Stealth Driverless Cars without Visible Light?

Goyal will team with MIT to advance DARPA’s Invisible Headlights program

By Emma Silva, Center for Information & Systems Engineering

CISE Faculty Affiliate Professor Vivek Goyal (ECE) recently received a Defense Advanced Research Projects Agency (DARPA) subaward for his work in connection with the agency’s Invisible Headlights program. Professor Goyal is working under an award to MIT entitled, Super Headlights: Superconducting Nanowire Detectors for Passive Infrared Sensing. 

The DARPA Invisible Headlights program has a very ambitious goal—to utilize thermal emissions as a primary data source for autonomous vehicle navigation. Using passive thermal emissions to navigate an unmanned vehicle has never been done before, and it is being attempted by Professor Goyal’s group in coordination with a team of researchers from MIT and several other institutions.

Prof. Goyal is working with MIT and other collaborators to develop single-photon detectors capable of recognizing passive thermal emissions. The innovation would allow autonomous navigation in darkness and underground.

The BU team, led by Goyal, will focus on the development of data processing, modelling, and theory for the project. Karl Berggren, Professor of Electrical Engineering at MIT, leads the overall team and will focus on hardware, specifically the creation of the single-photon detectors needed to recognize these passive thermal emissions.

The sensors that the project will utilize must be able to sense longwave infrared light that is far beyond human perception. The sensors will have high spectral sensitivity, allowing them to recognize a wide range of light spectra. Sensors like this would have the ability to extract material properties, how much air the light has gone through to reach the vehicle, and properties of that air. 

Objects on Earth emit light constantly. An example within human perception is when we see a glow from something that is hot. This is due to the fact that when an object is very hot, there is not only a lot of emitted light, but that light is mostly in the visible spectrum. When objects are less warm, there is less light emitted, and most of the light is at wavelengths that humans cannot see. 

Nature gives an example of navigating using passive thermal emissions that are not visible to humans; specifically pit vipers. These snakes are able to see prey, even in the dark, due to the fact that their vision extends to much longer wavelengths. Goyal’s team is trying to create methods that are similar to this capability of pit vipers.
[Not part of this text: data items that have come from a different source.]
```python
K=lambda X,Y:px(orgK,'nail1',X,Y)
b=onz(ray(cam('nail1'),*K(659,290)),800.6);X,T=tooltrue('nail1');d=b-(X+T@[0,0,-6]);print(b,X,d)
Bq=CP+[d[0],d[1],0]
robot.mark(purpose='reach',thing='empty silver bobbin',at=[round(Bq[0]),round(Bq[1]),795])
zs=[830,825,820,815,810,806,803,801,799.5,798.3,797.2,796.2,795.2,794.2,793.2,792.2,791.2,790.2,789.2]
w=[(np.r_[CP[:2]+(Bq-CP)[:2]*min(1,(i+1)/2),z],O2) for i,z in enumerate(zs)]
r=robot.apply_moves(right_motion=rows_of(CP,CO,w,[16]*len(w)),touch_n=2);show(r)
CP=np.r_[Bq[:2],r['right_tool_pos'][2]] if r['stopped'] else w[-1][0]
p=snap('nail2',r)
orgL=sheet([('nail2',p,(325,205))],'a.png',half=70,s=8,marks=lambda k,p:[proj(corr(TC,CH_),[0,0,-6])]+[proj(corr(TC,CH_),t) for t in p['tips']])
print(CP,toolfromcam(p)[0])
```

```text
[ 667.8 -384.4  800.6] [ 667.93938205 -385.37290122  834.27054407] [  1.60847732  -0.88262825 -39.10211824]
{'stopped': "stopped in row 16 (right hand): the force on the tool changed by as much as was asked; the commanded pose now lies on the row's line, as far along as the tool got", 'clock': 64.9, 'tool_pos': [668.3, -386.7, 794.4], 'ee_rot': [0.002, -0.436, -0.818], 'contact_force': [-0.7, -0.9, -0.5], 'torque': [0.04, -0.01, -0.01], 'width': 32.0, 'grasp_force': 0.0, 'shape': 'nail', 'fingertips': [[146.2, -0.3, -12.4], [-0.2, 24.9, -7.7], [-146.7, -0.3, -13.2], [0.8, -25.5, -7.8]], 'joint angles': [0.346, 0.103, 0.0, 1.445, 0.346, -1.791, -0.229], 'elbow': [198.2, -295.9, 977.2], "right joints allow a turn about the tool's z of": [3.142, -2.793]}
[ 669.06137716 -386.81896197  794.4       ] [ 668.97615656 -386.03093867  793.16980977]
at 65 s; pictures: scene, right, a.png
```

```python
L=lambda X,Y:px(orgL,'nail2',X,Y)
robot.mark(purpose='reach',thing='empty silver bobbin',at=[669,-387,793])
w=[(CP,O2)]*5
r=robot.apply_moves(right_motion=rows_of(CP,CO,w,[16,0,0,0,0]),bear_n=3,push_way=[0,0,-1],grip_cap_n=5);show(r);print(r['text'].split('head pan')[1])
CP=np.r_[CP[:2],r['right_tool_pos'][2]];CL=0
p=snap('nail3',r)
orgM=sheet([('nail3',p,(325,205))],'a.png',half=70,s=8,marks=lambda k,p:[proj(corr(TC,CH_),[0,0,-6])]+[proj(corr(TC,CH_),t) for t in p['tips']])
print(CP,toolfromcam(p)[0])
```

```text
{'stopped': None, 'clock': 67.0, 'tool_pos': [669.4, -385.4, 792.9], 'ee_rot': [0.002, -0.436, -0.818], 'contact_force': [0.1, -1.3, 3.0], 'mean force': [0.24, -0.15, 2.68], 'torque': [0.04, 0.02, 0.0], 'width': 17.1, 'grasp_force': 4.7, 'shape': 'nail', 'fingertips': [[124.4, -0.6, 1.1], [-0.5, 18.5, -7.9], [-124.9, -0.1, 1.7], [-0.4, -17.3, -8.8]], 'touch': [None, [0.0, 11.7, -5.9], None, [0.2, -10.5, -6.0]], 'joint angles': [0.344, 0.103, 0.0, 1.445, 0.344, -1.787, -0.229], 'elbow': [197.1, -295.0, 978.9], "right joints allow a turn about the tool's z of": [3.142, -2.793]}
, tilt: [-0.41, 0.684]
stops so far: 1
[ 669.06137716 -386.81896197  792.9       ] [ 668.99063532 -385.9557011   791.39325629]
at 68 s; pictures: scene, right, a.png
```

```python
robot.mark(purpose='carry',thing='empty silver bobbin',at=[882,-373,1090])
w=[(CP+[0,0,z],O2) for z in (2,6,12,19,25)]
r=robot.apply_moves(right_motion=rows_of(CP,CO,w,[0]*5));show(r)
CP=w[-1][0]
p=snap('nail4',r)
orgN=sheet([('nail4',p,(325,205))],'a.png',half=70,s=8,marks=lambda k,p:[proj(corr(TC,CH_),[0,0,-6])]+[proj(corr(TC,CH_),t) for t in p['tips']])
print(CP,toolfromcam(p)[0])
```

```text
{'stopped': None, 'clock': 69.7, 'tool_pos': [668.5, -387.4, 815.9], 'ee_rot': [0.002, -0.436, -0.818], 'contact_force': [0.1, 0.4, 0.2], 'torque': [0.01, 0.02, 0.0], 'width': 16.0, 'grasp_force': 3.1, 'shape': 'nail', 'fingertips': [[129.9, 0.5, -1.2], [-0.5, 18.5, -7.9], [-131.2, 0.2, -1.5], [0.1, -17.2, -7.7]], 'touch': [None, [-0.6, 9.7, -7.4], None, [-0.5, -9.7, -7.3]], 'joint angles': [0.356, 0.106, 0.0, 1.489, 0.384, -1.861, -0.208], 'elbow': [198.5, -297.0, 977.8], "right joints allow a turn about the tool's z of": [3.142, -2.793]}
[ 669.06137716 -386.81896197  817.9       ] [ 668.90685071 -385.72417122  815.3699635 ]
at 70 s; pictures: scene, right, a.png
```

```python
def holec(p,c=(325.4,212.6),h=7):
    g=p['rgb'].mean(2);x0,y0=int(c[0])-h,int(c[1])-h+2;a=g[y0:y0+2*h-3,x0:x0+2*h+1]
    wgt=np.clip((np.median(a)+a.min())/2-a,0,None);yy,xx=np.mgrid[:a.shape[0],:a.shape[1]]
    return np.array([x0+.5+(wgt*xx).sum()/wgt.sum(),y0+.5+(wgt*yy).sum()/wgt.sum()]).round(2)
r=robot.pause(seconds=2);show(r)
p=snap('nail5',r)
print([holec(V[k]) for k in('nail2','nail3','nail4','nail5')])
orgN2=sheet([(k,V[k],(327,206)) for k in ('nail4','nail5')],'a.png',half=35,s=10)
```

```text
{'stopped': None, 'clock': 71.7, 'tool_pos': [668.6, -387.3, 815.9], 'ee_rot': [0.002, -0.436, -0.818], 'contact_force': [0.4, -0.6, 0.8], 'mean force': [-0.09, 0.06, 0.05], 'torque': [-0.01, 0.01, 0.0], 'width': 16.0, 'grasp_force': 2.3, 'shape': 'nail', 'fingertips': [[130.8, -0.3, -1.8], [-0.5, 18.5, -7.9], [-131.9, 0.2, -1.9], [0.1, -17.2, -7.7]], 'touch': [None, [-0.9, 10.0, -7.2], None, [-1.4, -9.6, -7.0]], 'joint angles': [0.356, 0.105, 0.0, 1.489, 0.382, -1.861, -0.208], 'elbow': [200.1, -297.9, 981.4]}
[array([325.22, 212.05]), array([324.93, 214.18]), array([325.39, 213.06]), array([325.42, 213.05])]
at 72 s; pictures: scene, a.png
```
Goyal hopes that the project will be able to analyze and discover what could be possible within the realm of headlight-less autonomous navigation. The first phase of the project will focus on these discoveries, and to what extent passive thermal emission navigation may be possible. The second phase will focus on the development of detectors that would be capable of enabling thermal emission navigation.

The MIT team led by Berggren has worked together for years developing technologies within the family of superconducting nanowire single-photon detectors.

Goyal believes that the most evident application for this technology once developed is defense systems. The ability for unmanned vehicles to navigate themselves discreetly without any sort of headlights would be especially useful for military activity. “Due to the cost and complexity of implementing this sort of technology, it is likely it would be far from mainstream usage,” Goyal said.

Taking a step back, advanced sensors like this could be applied to a plethora of industries, such as environmental monitoring. The distinct accuracy of these sensors could render them useful in potentially detecting chemical pollutants from factories or tracking changes in greenhouse gas compositions that could enable scientists to further understand climate change.

The work being done on this project is extremely novel. “This is a project that has a lot of science to it that is not that well known, making it very exciting for me and for my colleagues,” says Goyal. “It poses uniquely open-ended challenges.”